ともにチーム体制を刷新して臨む今季の開幕戦。柏レイソルはチーム生え抜きの池谷友良氏を監督に迎え、昨年のワールドユース得点王でブラジルが大会を制する原動力となったボランチ・ドゥドゥ、元日本代表FW山下芳輝、スピードのあるFWゼ・ホベルトらを獲得。これまでにない積極的な補強を行った。
対する大分はオランダ五輪代表監督経験もあるハン・ベルガー氏を監督に招へいし、昨年のKリーグ得点ランク2位でベストイレブンにも選出された元セレソンのFWマグノ・アウベス、元オランダ代表のボランチ・ビチュヘ、DFのユーティリティープレイヤー・三上和良らを加入させ、攻撃的なチームへの移行を図った。昨年2度の対戦はともにスコアレスドローに終わっただけに、決定力不足が解消されたか否かが勝敗を分けると言えそうだ。

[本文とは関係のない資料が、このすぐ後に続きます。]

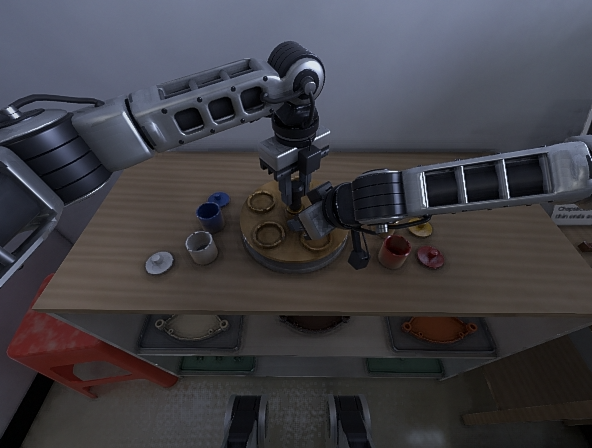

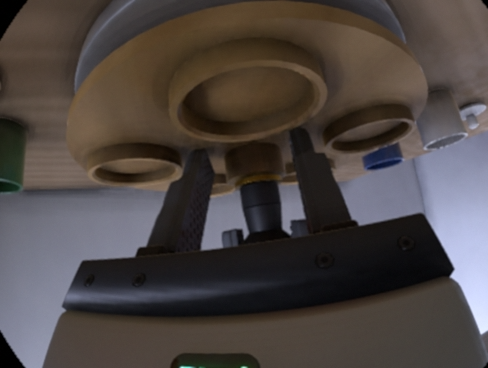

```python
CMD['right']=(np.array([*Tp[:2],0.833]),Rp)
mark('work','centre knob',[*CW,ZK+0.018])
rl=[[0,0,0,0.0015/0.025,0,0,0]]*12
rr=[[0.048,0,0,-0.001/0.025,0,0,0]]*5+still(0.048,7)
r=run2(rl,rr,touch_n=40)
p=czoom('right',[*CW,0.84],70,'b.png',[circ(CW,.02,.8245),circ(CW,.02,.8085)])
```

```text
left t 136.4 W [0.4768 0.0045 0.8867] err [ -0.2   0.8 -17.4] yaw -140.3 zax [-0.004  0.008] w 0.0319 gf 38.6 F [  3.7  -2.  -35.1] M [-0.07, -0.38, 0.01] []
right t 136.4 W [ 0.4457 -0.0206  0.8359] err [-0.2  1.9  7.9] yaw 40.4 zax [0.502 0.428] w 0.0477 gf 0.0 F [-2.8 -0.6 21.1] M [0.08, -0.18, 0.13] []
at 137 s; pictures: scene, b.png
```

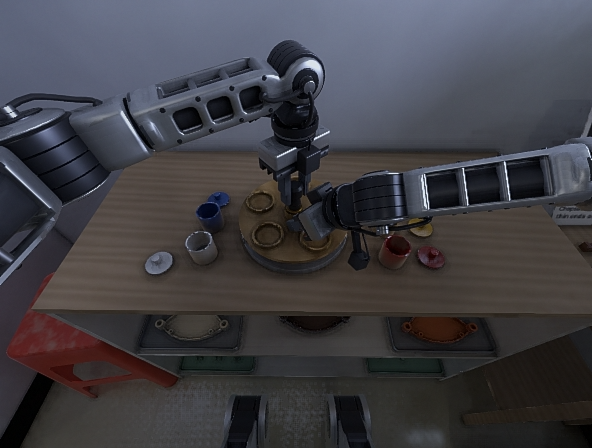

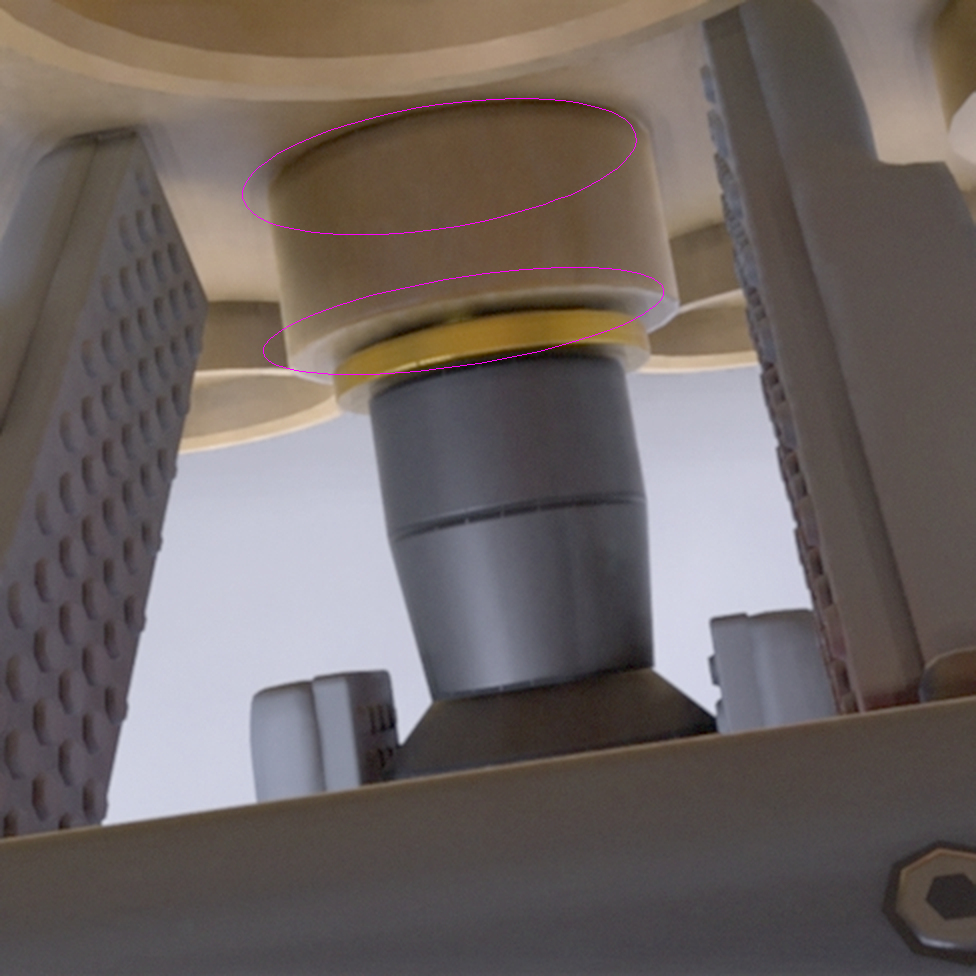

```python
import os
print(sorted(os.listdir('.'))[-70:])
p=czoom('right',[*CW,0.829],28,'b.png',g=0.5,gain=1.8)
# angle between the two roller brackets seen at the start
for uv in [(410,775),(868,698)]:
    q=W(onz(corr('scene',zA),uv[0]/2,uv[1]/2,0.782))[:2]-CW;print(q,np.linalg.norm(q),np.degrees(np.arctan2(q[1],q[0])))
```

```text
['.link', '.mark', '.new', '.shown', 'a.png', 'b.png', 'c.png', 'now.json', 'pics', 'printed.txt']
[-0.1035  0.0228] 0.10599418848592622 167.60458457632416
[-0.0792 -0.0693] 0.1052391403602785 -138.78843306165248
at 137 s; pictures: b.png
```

チーム始動当初は3バックを試した大分。ディフェンスラインを上げ中盤をコンパクトに保つ意識を徹底させたが、練習試合で鳥栖、FC東京相手に惨敗。キャンプ終盤には昨年と同様の4バックに変更するなど、試行錯誤が続いた。しかし開幕1週間前に行われた福岡との練習試合では1-1のドロー。ベルガー監督の目指すサッカーはチームに浸透しつつある。開幕戦は、成長著しいFW高松大樹とMF根本裕一を五輪予選で欠くのが痛い。マグノ・アウベスが1トップとなり、1年間の浪人生活を経て念願の地元チーム入りを果たしたMF永井秀樹がトップ下で先発出場する可能性もあり得る。

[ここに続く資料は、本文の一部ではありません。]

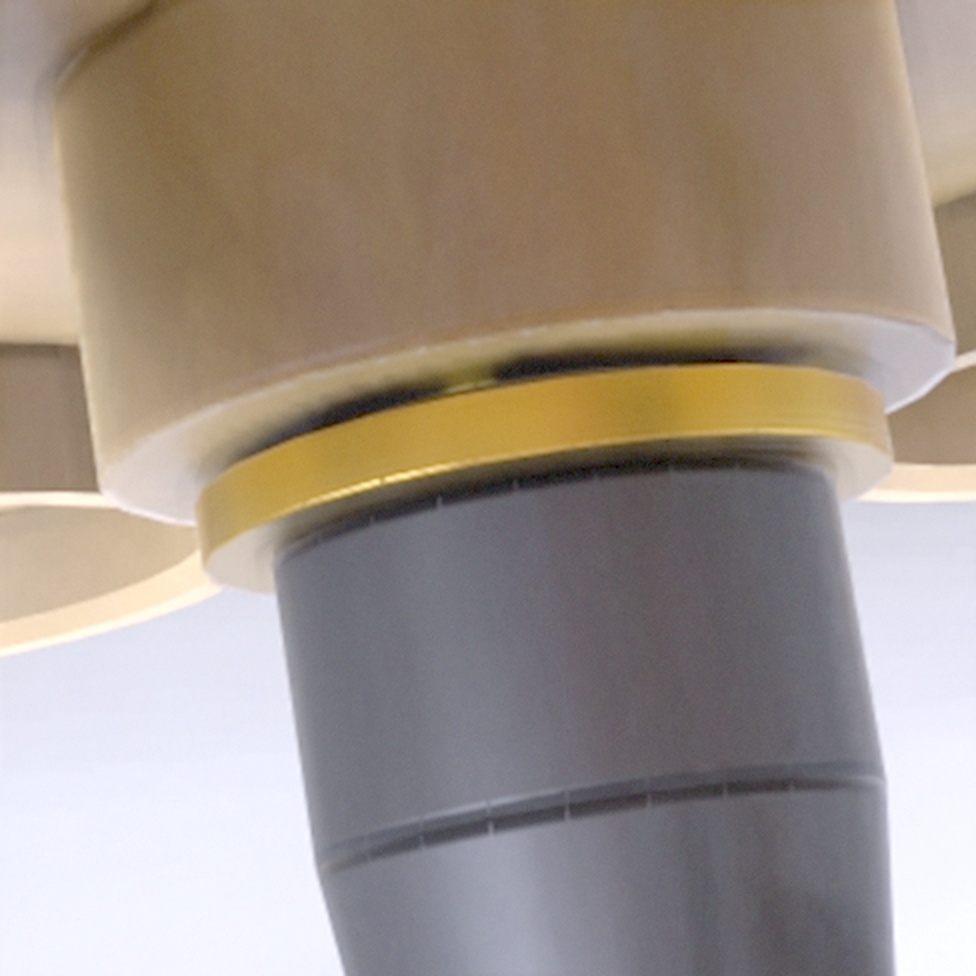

一方柏は波に乗っている。開幕を占う恒例のプレシーズンマッチ「ちばぎんカップ」では、昨年3位の市原に対し3-0の圧勝。相手のコンディション不良は差し引いて考えなければならないものの、新戦力の山下が1ゴール・1アシストの活躍。昨年ブレイクしたFW玉田は「山下さんが基点になってくれるから、僕が自由に動き回れる。すごくやりやすい」とコンビネーションの良さをアピールする。ちばぎんカップでは調整不足を露呈したドゥドゥも、その後行われたJ2水戸との練習試合では見違えるほどコンディションを整えてフル出場を果たし、積極的にゴールに向かう姿勢を見せた。3年目となるリカルジーニョはすっかりチームにフィット、今や攻守の要となっている。課題は両サイド。不動の左サイドとしてチームに欠かせない存在だったMF平山智規は、昨年終盤の鹿島戦で痛めた膝の怪我が長引き別メニューによる調整が続く。元日本代表のベテラン、MF増田忠俊が先発することになりそうだ。右サイドはMF明神智和が先発し、ワールドユースでも活躍したMF谷澤達也が後半から出場するという展開が試されている。「サイド攻撃の復活」を明言する池谷監督の言葉とは裏腹に、人材不足の感は否めない。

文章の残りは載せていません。